Роземонд озабоченно смотрел им вслед — на его лбу появилась глубокая складка.
— Надо продышаться, — сказал он.
Он сошел с дорожки. Колдунья подождала несколько секунд. Потом двинулась по аллее и догнала Мартино. Небольшая толпа повлекла их к выходу. Сюзи Бовенс шла в нескольких шагах впереди. Мартино хотел ее догнать и сесть с ней в одну лодку, но остался с колдуньей.
— Простите, простите, простите…
Эльзеар Штруддль, удививший Роберту своим приходом, прижал старую приятельницу к груди. Они покинули крематорий и догнали Роземонда. На ступеньках почетным салютом грохнули раскрывающиеся зонтики.
— Ой… чуть не забыла! — воскликнула Роберта, хлопнув себя по лбу.
Она вернулась и почти тут же столкнулась со служителем, который нес медную. урну. Она взяла ее и присоединилась к трем мужчинам, окаменевшим, словно часовые преторианской гвардии. Мартино подозрительно глянул на урну.
— Можно идти, — воскликнула она, не замечая собственного волнения. — Не знаю, как вы. А у меня зверский голод!
— Обед в «Двух саламандрах», хозяин угощает, — объявил Штруддль, беря колдунью под левую руку.
Роземонд завладел ее правой рукой. Мартино шел в арьергарде. Все военной поступью, к которой присоединился бы Кристоф Рильке, дотопали до причала.
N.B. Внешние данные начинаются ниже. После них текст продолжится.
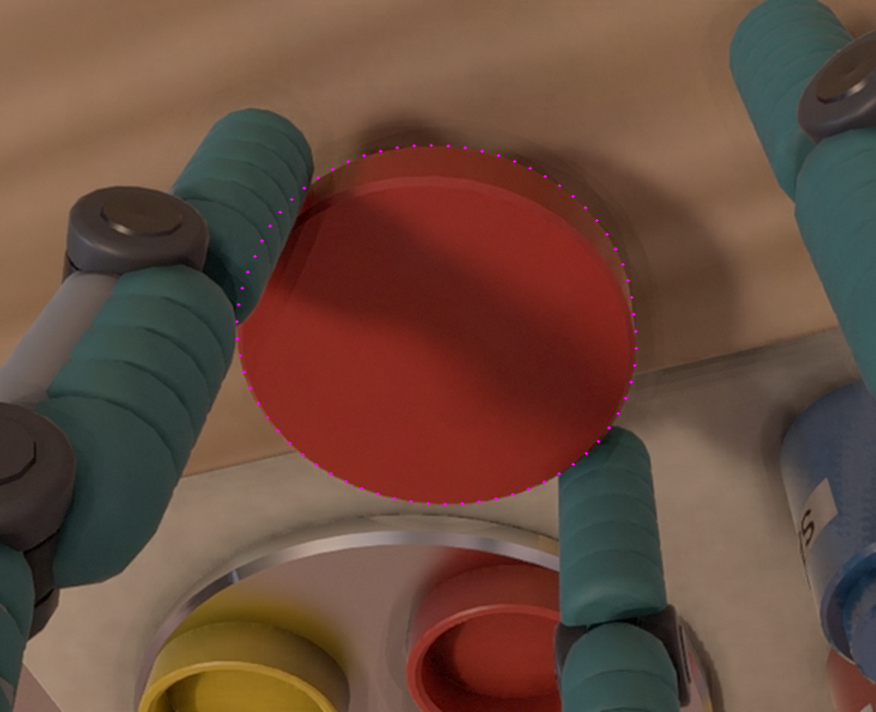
Дождь стекал по островерхой крыше «Двух саламандр» подобно потоку слез. На тротуарах скопились кучи мусора. Забастовка мусоросжигателей длилась уже неделю, несмотря на неоднократные призывы муниципа возобновить работу. Штруддль заворчал, заметив, что мусор еще не убран. Повернул ручку в виде козлиной головы и пропустил всех в таверну.
Мартино надеялся увидеть здесь Сюзи. Но среди завсегдатаев ее не было. Штруддль проскользнул за стойку и дал указания Фриде, своей помощнице, племяннице-цыганке. Потом пригласил друзей в заднюю комнату, в свой личный пантеон, посвященный магии и жрецам-магам.
На стенах, словно приношения по обету, висели застывшие в фотоэмульсии души многих иллюзионистов от Роберта Гудини до Никола Теслы, среди которых были Мандрейк и невероятный Мельес. В рамках хранились входные билеты в Магический театр, во Дворец Чудес и в Электрический цирк. Тут же висела последняя программка Мондорамы Уоллеса. Но вот уже десять лет, как ярмарочный корабль великого фокусника лагуны не бросал якорь в Базеле.
Штруддль собрал мокрые зонтики и плащи. Клеман, Грегуар и Роберта расселись за небольшим столиком. Роберта поставила урну Грубера на столик для раздачи блюд. Эльзеар принял заказы, отправился на кухню и вернулся со стаканом можжевелового вина для Роберты, железистой водой для Мартино, сосновой водкой для себя. Роземон ду он не принес ничего — тот не испытывал жажды. Звякнули стаканы.